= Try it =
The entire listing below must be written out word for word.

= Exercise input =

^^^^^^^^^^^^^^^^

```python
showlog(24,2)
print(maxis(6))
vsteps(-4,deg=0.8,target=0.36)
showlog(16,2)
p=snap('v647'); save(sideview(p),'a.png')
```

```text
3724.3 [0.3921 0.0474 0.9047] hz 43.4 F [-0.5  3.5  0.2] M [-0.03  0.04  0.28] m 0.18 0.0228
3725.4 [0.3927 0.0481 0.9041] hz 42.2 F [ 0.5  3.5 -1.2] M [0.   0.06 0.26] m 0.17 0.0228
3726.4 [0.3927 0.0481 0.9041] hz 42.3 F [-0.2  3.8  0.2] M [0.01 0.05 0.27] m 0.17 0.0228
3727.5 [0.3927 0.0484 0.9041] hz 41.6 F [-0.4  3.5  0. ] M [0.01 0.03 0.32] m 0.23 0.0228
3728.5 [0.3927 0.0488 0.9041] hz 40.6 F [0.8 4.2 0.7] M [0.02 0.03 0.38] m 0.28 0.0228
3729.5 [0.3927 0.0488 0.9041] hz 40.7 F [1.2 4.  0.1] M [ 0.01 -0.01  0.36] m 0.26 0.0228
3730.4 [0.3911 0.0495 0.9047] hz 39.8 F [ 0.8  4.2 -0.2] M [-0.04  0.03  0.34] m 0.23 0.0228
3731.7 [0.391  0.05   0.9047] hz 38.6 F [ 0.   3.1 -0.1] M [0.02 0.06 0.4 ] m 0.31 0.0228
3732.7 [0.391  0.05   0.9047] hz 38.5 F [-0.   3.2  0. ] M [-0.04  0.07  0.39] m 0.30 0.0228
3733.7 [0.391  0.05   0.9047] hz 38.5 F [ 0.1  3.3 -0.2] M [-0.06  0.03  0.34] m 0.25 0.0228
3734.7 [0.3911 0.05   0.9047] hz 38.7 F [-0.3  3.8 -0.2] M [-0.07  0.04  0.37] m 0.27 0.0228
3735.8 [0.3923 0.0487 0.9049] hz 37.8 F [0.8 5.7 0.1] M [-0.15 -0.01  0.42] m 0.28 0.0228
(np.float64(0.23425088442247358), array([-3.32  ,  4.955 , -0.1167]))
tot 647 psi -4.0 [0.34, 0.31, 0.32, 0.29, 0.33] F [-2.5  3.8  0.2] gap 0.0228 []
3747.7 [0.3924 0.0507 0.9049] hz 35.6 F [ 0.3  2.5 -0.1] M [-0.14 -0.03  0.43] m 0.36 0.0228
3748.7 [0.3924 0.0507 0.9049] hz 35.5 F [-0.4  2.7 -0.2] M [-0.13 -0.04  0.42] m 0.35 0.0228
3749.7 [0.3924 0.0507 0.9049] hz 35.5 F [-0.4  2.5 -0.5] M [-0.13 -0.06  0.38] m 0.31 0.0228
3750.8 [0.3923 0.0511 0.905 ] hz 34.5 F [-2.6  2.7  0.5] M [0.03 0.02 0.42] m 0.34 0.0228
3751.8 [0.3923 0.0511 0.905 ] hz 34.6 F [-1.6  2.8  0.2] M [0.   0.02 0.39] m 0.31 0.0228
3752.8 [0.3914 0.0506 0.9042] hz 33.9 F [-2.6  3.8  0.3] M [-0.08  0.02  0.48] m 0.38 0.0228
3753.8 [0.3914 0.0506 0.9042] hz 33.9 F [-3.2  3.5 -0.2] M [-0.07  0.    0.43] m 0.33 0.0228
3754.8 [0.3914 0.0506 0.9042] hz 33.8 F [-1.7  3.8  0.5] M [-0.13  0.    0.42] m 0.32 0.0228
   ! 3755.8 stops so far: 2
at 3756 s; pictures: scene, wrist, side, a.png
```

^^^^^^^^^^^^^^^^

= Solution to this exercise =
```python
showlog(24,2)
print(maxis(6))
vsteps(-4,deg=0.8,target=0.36)
showlog(16,2)
p=snap('v647'); save(sideview(p),'a.png')
```

```text
3724.3 [0.3921 0.0474 0.9047] hz 43.4 F [-0.5  3.5  0.2] M [-0.03  0.04  0.28] m 0.18 0.0228
3725.4 [0.3927 0.0481 0.9041] hz 42.2 F [ 0.5  3.5 -1.2] M [0.   0.06 0.26] m 0.17 0.0228
3726.4 [0.3927 0.0481 0.9041] hz 42.3 F [-0.2  3.8  0.2] M [0.01 0.05 0.27] m 0.17 0.0228
3727.5 [0.3927 0.0484 0.9041] hz 41.6 F [-0.4  3.5  0. ] M [0.01 0.03 0.32] m 0.23 0.0228
3728.5 [0.3927 0.0488 0.9041] hz 40.6 F [0.8 4.2 0.7] M [0.02 0.03 0.38] m 0.28 0.0228
3729.5 [0.3927 0.0488 0.9041] hz 40.7 F [1.2 4.  0.1] M [ 0.01 -0.01  0.36] m 0.26 0.0228
3730.4 [0.3911 0.0495 0.9047] hz 39.8 F [ 0.8  4.2 -0.2] M [-0.04  0.03  0.34] m 0.23 0.0228
3731.7 [0.391  0.05   0.9047] hz 38.6 F [ 0.   3.1 -0.1] M [0.02 0.06 0.4 ] m 0.31 0.0228
3732.7 [0.391  0.05   0.9047] hz 38.5 F [-0.   3.2  0. ] M [-0.04  0.07  0.39] m 0.30 0.0228
3733.7 [0.391  0.05   0.9047] hz 38.5 F [ 0.1  3.3 -0.2] M [-0.06  0.03  0.34] m 0.25 0.0228
3734.7 [0.3911 0.05   0.9047] hz 38.7 F [-0.3  3.8 -0.2] M [-0.07  0.04  0.37] m 0.27 0.0228
3735.8 [0.3923 0.0487 0.9049] hz 37.8 F [0.8 5.7 0.1] M [-0.15 -0.01  0.42] m 0.28 0.0228
(np.float64(0.23425088442247358), array([-3.32  ,  4.955 , -0.1167]))
tot 647 psi -4.0 [0.34, 0.31, 0.32, 0.29, 0.33] F [-2.5  3.8  0.2] gap 0.0228 []
3747.7 [0.3924 0.0507 0.9049] hz 35.6 F [ 0.3  2.5 -0.1] M [-0.14 -0.03  0.43] m 0.36 0.0228
3748.7 [0.3924 0.0507 0.9049] hz 35.5 F [-0.4  2.7 -0.2] M [-0.13 -0.04  0.42] m 0.35 0.0228
3749.7 [0.3924 0.0507 0.9049] hz 35.5 F [-0.4  2.5 -0.5] M [-0.13 -0.06  0.38] m 0.31 0.0228
3750.8 [0.3923 0.0511 0.905 ] hz 34.5 F [-2.6  2.7  0.5] M [0.03 0.02 0.42] m 0.34 0.0228
3751.8 [0.3923 0.0511 0.905 ] hz 34.6 F [-1.6  2.8  0.2] M [0.   0.02 0.39] m 0.31 0.0228
3752.8 [0.3914 0.0506 0.9042] hz 33.9 F [-2.6  3.8  0.3] M [-0.08  0.02  0.48] m 0.38 0.0228
3753.8 [0.3914 0.0506 0.9042] hz 33.9 F [-3.2  3.5 -0.2] M [-0.07  0.    0.43] m 0.33 0.0228
3754.8 [0.3914 0.0506 0.9042] hz 33.8 F [-1.7  3.8  0.5] M [-0.13  0.    0.42] m 0.32 0.0228
   ! 3755.8 stops so far: 2
at 3756 s; pictures: scene, wrist, side, a.png
```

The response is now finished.